Beethoven was born in Bonn, and today, Bonngasse 20 has been turned into a museum about the life of the famous composer. You can expect to see plenty of information presented, both about his time spent in Bonn as well as his time spent in Vienna—and because the place is still a major research center for Beethoven-enthusiasts, there is a rotating collection of special exhibits that comes in from all around the world. When you’ve learned all there is to learn about the man, head to the Beethovenhalle for a concert by the Beethoven Orchestra and prepare to be absolutely reeling with sensory delight. Of any orchestra in the world, this orchestra presents some of the best renditions of their namesake’s pieces, so you’d definitely be amiss if you didn’t add a concert (or two!) to your list.
3. Cherry Blossom Avenue.
When you think of cherry blossom festivals, you’re probably thinking of Japan—but think again, because Bonn has it’s own cherry blossom festival every spring, typically sometime in April, and it’s extraordinary to behold. The splashes of pink on Heerstrasse Avenue are a beautiful mark of color against the streets pale, Neoclassical buildings, almost as though some painter created the image. And because the streets are so narrow in places, the trees, which were just planted in the ’80s, form a kind of pink tunnel over the roads, with just a little bit of sky peeking through if you look at the right angle. The flowers are typically in bloom for a couple weeks—but don’t delay your trip: you’ll want to come back day after day to soak in the atmosphere and beauty at one of the many outdoor cafés! Plus, there are typically live music performances, art displays, and more for the duration of the festival.
4. The Museum Mile.
Believe me when I say Bonn is full of cultural activities. And nowhere is this more evident than along the mile-long stretch named the Museum Mile. If you’re interested in World War II and modern history, the Haus der Geschichte (or House of History) is for you. Or if you’re into natural science, the Alexander König Museum may be the place for you—it’s one of the best natural history and zoological museums in all of Germany, if not the world! There’s also the Deutsches Museum Bonn (which histories technological advances), Kunstmuseum Bonn (the art museum), the Arithmeum (which gives the history of mathematics), the Rheinisches Landesmuseum Bonn (another history museum, and one of the oldest in Germany)… Well, the list goes on and on! One thing’s for sure: a rainy day in Bonn will never leave you with nothing to do.
5. Poppelsdorf Palace.
This Baroque palace is one of the most impressive buildings in Bonn. It stands on the site of a ruined castle and was constructed in the 18th century. The building has belonged to the University of Bonn since the early 19th century, and it houses the university’s fascinating natural sciences collection. Near the palace, you’ll also find the Botanical Garden of Bonn, which is home to literally thousands of types of flora. You could spend a whole day wandering the palace and the garden, so leave yourself plenty of time!
6. The Ahr Valley.
A cruise on the River Rhine is both scenic and romantic, but it’s far from the only way to enjoy the Rhine—and personally, I like to get out of the city to see the river at its full, natural best. The Ahr is an offshoot tributary of the Rhine, where the water drifts lazily through picturesque German countryside. The best time of year to visit, in my opinion, is during the summer, when you’ll be able to sample the region’s fine wines at a number of different wine festivals. But any time from spring to fall, when the weather is temperate, is lovely for hiking, biking, or just relaxing on the riverbank with a picnic.
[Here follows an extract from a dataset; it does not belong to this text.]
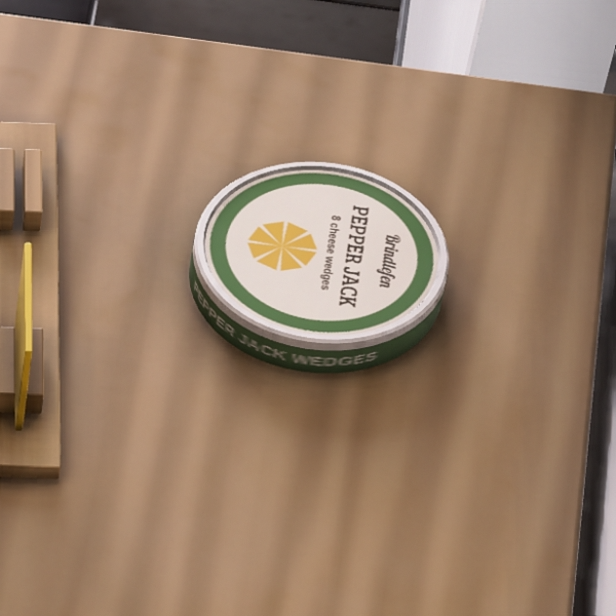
7. The Marktplatz (Market Square).
Bonn’s central market square is one of the oldest, most important parts of the city, and nowhere is that more evident than in the architecture. The old rathaus, or city hall, can be found here, as well as a number of other pretty Rococo-style buildings. And if you’re a shopper, this is the area of the city—just have a wander around nearby streets like Acherstrasse and you should have no trouble finding anything you might need. Of course, you might never get around to shopping if you, like me, are too busy gawking at all the great architecture!
8. Bonn Minster.
Although Bonn Minster isn’t nearly as grandiose as nearby Cologne Cathedral or other major ecclesiastical sites around the country, the church is actually one of the oldest churches in Germany. It was built during the 11th to 13th centuries in a Romanesque style. Today, it retains the original character that it had (except for the mostly-Baroque furnishings!), despite the fact that it has suffered considerable damage in the centuries between its construction and now. The nave of the basilica is one of the most architecturally interesting sites: it dates to the 12th century and includes a mixture of Romanesque and Gothic styles. And best of all: visit during the winter and you’ll have the opportunity to wander around a charming Christmas market right in front of the Minster.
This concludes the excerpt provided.